Barnes' Notes on the Bible

The cardinal point on which the whole of the prescriptions in this chapter turn, is evidently the same as has been so often insisted on in the previous chapters, namely, the concentration of the religious services of the people round one common sanctuary. The prohibition against observing the great Feasts of Passover, Pentecost, and tabernacle, the three annual epochs in the sacred year of the Jew, at home and in private, is reiterated in a variety of words no less than six times in the first sixteen verses of this chapter Deuteronomy 16:2, Deuteronomy 16:6-7, Deuteronomy 16:11, Deuteronomy 16:15-16. Hence, it is easy to see why nothing is here said of the other holy days.

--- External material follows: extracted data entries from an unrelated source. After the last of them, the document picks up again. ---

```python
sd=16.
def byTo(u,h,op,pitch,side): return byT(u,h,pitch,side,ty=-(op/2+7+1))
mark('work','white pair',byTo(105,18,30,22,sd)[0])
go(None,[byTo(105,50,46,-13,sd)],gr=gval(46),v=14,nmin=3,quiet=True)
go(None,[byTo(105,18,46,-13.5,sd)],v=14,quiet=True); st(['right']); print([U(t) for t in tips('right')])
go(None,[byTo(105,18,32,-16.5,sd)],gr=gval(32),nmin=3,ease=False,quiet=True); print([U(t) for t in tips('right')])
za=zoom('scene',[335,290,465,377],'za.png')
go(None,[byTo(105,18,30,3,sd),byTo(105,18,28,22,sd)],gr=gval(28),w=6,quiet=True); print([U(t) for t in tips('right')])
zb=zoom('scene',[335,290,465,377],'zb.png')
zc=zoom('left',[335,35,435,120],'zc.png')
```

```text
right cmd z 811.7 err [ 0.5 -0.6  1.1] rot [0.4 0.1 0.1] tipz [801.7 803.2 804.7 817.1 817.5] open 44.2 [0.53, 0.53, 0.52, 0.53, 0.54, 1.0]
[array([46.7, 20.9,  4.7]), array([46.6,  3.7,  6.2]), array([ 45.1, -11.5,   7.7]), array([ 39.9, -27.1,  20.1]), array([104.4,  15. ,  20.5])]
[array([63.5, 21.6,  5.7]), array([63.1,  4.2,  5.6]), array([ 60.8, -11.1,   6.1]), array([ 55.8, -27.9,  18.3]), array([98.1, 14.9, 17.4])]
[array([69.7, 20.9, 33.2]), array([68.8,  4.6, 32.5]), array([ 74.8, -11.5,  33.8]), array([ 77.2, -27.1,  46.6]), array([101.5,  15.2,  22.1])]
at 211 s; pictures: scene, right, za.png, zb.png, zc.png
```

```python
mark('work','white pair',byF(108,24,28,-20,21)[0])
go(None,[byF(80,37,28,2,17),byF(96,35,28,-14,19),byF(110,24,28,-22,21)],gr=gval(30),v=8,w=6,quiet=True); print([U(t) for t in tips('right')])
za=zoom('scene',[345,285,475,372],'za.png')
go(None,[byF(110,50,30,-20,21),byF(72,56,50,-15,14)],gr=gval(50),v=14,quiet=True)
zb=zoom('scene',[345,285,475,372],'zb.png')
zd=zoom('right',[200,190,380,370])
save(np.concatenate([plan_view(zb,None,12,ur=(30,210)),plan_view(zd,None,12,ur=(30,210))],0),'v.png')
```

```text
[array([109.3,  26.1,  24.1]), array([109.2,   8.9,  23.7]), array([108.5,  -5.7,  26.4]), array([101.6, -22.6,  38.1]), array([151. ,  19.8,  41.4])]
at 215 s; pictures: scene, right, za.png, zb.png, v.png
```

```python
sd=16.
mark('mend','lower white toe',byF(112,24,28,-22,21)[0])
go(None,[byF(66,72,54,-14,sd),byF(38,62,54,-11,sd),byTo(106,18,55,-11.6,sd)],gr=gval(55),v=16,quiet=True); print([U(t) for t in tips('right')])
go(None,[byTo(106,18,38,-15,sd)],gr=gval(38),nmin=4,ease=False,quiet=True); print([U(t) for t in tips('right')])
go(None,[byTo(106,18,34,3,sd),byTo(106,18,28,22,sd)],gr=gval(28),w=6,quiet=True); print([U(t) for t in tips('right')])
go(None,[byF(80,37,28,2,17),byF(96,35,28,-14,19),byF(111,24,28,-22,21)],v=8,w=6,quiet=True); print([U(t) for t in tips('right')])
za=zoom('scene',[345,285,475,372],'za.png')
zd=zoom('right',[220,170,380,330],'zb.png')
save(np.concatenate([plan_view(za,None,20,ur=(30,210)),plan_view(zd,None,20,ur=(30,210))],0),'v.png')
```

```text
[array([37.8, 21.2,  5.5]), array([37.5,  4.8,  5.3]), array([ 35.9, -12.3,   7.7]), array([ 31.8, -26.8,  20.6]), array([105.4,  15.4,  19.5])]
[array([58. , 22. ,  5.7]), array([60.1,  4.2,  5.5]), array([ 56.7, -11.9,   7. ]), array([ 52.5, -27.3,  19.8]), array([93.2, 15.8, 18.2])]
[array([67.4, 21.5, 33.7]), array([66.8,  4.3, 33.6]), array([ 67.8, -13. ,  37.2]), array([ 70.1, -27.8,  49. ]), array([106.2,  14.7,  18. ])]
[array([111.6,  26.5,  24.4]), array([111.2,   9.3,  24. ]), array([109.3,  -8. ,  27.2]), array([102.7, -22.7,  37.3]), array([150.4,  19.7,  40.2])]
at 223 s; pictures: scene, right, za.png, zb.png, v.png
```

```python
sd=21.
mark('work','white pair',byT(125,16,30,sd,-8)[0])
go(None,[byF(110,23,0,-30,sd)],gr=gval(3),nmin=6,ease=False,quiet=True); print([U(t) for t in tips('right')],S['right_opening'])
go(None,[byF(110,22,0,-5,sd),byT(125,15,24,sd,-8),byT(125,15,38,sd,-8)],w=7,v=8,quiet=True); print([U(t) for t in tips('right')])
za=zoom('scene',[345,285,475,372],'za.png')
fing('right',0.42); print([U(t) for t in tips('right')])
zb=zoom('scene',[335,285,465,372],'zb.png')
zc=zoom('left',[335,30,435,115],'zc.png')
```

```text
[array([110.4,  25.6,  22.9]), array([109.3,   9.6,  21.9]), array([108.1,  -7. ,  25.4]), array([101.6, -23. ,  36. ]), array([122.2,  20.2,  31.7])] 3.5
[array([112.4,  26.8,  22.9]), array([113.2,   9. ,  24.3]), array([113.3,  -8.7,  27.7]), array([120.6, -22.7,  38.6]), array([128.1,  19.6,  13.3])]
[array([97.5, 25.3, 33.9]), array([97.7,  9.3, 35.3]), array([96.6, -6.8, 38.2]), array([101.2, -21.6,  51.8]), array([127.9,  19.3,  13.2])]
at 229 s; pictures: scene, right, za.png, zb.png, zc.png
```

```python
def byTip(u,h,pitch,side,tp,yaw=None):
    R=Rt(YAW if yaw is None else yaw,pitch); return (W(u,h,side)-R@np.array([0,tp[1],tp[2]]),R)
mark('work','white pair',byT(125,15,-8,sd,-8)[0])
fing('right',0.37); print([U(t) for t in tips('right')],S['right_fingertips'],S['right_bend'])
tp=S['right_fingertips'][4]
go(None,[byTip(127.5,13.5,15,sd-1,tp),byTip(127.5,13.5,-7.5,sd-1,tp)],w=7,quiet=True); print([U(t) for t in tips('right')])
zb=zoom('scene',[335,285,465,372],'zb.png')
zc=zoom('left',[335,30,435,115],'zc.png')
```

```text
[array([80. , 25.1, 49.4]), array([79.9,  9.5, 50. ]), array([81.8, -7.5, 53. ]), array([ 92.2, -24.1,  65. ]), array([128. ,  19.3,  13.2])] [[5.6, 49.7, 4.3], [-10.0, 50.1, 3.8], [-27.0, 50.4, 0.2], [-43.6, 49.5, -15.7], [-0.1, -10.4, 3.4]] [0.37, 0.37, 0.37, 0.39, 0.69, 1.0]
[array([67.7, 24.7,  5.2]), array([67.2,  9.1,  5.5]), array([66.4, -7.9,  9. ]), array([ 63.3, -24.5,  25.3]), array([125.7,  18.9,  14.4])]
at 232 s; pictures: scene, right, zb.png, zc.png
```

The Feast of Passover Exodus 12:1-27; Numbers 9:1-14; Leviticus 23:1-8. A re-enforcement of this ordinance was the more necessary because its observance had clearly been intermitted for thirty-nine years (see Joshua 6:10). One Passover only had been kept in the wilderness, that recorded in Numbers 9:0, where see the notes.

Deuteronomy 16:2

Sacrifice the passover - “i. e.” offer the sacrifices proper to the feast of the Passover, which lasted seven days. Compare a similar use of the word in a general sense in John 18:28. In the latter part of Deuteronomy 16:4 and in the following verses Moses passes, as the context again shows, into the narrower sense of the word Passover.

Deuteronomy 16:7

After the Paschal Supper in the courts or neighborhood of the sanctuary was over, they might disperse to their several “tents” or “dwellings” 1 Kings 8:66. These would of course be within a short distance of the sanctuary, because the other Paschal offerings were yet to be offered day by day for seven days and the people would remain to share them; and especially to take part in the holy convocation on the first and seventh of the days.